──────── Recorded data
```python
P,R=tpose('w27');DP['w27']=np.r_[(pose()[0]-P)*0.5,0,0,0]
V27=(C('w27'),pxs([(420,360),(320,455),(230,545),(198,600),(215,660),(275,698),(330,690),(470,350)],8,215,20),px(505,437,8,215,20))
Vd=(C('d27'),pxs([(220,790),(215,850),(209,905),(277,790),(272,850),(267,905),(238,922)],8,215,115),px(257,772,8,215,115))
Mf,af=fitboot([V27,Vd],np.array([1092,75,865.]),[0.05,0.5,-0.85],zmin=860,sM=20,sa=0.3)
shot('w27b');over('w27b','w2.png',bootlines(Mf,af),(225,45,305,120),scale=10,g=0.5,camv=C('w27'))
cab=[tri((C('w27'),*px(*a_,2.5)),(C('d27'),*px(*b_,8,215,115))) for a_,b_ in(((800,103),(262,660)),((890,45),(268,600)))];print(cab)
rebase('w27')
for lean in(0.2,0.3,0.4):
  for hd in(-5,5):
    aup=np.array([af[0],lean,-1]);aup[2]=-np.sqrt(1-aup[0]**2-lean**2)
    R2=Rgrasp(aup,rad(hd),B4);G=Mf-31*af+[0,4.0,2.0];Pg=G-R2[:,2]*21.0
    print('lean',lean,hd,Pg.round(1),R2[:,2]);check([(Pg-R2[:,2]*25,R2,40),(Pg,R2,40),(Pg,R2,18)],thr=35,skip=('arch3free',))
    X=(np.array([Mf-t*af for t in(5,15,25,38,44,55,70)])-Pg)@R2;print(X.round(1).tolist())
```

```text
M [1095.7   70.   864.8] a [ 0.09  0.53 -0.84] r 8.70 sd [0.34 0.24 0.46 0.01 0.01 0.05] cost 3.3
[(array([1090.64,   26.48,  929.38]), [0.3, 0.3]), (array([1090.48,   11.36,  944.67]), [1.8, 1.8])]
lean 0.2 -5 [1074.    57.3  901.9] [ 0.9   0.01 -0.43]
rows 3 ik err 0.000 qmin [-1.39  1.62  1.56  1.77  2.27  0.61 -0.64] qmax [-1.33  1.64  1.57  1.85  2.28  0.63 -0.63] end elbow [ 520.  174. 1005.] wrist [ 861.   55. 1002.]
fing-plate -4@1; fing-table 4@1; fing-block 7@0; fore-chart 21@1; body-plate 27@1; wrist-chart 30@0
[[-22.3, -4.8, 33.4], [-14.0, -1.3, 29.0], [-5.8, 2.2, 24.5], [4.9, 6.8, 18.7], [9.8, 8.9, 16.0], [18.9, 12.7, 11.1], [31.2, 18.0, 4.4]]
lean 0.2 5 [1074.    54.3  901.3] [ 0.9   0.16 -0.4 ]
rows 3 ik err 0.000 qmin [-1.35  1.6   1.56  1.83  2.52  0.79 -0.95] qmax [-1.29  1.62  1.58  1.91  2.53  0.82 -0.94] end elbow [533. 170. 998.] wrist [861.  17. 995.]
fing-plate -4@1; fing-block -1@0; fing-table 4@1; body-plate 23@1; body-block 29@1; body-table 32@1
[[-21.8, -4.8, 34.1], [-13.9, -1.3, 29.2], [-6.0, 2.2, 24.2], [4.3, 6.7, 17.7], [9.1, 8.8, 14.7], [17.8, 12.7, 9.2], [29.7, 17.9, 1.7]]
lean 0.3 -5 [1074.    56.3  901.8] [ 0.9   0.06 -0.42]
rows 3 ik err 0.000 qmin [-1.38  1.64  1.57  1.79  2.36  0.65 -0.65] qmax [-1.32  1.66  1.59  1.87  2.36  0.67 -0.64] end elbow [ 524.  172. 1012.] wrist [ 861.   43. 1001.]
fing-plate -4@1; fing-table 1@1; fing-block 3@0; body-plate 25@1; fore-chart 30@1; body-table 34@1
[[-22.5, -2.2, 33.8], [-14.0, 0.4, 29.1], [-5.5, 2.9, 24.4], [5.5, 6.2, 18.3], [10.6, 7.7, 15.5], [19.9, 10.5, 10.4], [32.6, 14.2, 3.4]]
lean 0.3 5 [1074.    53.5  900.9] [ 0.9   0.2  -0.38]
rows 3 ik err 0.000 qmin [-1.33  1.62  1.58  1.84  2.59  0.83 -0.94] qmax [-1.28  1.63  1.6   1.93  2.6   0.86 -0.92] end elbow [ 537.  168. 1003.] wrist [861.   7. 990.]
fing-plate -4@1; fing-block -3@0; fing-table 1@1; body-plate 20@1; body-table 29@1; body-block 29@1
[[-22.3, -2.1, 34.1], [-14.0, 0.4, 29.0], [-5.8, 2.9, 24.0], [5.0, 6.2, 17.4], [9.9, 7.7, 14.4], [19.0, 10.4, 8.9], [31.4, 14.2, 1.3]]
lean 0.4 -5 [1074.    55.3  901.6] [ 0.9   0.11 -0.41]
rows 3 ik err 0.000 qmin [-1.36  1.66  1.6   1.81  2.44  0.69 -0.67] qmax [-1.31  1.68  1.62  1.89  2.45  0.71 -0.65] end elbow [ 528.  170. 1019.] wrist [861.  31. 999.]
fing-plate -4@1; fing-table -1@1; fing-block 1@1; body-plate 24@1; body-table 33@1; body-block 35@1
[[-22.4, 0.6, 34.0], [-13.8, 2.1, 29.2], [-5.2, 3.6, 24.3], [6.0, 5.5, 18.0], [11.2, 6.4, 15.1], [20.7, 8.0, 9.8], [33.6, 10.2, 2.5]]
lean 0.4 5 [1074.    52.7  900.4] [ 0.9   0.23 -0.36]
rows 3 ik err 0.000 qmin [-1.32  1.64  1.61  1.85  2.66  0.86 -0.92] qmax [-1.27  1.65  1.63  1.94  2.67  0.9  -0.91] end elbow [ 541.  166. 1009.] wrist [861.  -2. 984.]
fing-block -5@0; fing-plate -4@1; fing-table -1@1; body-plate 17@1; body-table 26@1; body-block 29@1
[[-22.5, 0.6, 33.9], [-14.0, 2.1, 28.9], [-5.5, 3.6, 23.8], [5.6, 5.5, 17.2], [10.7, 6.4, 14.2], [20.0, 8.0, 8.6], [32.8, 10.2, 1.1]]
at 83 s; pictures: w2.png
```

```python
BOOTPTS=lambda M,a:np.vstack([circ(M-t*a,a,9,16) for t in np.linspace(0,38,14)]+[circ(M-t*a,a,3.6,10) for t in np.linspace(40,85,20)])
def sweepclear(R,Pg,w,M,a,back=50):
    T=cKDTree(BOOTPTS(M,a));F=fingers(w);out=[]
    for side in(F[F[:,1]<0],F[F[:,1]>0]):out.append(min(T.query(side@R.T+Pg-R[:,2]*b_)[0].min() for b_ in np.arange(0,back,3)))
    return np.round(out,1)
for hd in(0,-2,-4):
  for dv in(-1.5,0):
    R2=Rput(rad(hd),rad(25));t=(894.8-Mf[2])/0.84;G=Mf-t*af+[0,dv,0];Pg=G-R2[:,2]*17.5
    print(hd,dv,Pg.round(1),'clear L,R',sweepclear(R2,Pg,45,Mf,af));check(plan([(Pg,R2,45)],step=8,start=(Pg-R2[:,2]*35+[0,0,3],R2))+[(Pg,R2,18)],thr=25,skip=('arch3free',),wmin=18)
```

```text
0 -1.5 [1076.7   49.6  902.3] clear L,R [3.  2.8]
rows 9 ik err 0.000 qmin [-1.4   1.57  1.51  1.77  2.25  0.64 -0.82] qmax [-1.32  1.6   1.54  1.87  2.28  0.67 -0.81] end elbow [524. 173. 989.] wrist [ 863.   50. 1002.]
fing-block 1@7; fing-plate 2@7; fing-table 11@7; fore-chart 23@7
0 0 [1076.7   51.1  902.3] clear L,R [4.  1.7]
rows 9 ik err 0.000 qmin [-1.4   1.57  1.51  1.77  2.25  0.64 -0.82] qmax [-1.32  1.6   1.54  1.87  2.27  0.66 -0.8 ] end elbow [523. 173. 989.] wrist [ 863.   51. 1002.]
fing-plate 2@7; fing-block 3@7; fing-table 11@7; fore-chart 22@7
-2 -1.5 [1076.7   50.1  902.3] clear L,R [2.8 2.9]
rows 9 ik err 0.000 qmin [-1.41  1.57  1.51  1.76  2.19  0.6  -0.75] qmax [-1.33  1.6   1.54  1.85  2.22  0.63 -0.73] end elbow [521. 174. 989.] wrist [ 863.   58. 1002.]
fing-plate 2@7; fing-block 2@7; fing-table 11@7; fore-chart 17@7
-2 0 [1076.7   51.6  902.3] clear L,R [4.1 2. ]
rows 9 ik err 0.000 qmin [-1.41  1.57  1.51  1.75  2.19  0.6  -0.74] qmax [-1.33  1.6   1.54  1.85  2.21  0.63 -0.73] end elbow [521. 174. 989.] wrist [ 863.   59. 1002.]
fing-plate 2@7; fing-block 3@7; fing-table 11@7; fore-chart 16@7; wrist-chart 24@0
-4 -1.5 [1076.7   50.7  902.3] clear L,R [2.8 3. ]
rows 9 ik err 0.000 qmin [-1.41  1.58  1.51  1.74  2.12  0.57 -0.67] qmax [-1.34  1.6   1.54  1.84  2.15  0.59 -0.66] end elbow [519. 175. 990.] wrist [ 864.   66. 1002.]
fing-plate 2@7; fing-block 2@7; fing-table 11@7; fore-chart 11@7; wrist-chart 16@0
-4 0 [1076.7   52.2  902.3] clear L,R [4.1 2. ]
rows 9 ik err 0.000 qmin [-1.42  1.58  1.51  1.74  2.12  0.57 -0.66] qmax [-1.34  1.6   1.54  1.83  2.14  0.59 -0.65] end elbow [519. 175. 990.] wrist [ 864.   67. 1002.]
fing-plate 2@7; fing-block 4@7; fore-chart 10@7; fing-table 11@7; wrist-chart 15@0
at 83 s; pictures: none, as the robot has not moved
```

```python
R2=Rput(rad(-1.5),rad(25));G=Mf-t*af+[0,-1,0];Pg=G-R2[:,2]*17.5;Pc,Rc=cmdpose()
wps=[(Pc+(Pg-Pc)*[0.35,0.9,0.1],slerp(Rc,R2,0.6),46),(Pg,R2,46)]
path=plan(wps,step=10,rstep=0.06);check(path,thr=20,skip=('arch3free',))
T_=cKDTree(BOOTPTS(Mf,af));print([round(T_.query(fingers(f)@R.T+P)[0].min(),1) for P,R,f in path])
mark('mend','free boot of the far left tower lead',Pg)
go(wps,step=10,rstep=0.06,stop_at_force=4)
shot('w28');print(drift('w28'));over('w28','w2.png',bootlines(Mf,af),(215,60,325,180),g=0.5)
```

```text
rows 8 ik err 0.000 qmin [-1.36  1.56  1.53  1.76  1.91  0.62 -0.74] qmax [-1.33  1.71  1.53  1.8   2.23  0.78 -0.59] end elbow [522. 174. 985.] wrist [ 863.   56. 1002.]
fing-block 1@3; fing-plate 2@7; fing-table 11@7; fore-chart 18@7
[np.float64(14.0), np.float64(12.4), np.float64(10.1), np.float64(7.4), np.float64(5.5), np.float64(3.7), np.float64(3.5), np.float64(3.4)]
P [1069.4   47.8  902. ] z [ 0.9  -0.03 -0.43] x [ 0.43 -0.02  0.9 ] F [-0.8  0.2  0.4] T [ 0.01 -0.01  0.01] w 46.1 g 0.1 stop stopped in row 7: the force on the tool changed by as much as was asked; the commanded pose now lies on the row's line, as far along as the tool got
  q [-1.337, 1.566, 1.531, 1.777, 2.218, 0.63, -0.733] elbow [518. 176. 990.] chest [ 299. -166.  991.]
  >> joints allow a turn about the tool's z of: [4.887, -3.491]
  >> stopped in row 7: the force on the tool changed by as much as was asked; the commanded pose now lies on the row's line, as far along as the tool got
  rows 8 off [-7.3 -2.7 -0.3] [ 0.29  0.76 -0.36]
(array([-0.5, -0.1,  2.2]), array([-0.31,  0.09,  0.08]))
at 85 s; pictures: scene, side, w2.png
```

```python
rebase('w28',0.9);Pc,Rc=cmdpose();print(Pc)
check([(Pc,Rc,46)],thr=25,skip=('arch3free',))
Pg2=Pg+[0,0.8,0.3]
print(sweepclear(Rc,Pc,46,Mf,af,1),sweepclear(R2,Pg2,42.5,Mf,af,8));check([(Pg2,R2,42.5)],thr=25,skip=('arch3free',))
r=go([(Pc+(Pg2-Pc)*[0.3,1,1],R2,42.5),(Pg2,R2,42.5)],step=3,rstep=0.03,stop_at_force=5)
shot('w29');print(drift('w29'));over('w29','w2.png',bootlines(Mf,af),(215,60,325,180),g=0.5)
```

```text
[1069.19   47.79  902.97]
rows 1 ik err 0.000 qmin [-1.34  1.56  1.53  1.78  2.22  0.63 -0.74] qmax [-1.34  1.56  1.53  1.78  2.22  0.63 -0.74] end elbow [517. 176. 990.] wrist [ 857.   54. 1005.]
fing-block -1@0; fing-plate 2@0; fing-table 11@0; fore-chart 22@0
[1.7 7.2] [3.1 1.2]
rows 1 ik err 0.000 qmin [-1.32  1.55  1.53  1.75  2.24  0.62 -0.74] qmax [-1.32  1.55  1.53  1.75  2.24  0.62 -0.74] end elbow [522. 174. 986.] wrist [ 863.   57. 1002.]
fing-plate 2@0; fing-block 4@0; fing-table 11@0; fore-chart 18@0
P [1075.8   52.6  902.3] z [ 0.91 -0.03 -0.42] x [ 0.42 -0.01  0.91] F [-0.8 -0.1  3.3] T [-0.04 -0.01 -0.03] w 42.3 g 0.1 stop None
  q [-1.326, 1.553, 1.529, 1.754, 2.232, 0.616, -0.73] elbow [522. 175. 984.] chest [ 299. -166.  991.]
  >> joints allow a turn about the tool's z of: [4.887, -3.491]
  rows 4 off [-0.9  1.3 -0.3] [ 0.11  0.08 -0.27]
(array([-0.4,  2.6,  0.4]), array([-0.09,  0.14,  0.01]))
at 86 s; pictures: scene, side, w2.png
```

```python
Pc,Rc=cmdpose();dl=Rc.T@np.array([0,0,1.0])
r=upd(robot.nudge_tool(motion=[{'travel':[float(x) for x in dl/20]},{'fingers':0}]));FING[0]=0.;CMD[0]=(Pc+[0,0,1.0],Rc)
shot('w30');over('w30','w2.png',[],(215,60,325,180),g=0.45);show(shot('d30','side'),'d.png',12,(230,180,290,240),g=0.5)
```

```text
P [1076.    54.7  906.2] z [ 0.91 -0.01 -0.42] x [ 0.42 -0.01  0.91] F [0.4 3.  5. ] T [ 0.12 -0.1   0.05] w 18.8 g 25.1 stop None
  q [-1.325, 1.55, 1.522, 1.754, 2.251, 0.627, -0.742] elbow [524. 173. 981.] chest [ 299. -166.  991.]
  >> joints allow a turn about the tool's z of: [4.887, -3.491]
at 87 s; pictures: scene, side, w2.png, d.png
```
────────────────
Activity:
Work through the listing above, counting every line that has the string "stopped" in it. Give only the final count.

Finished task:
2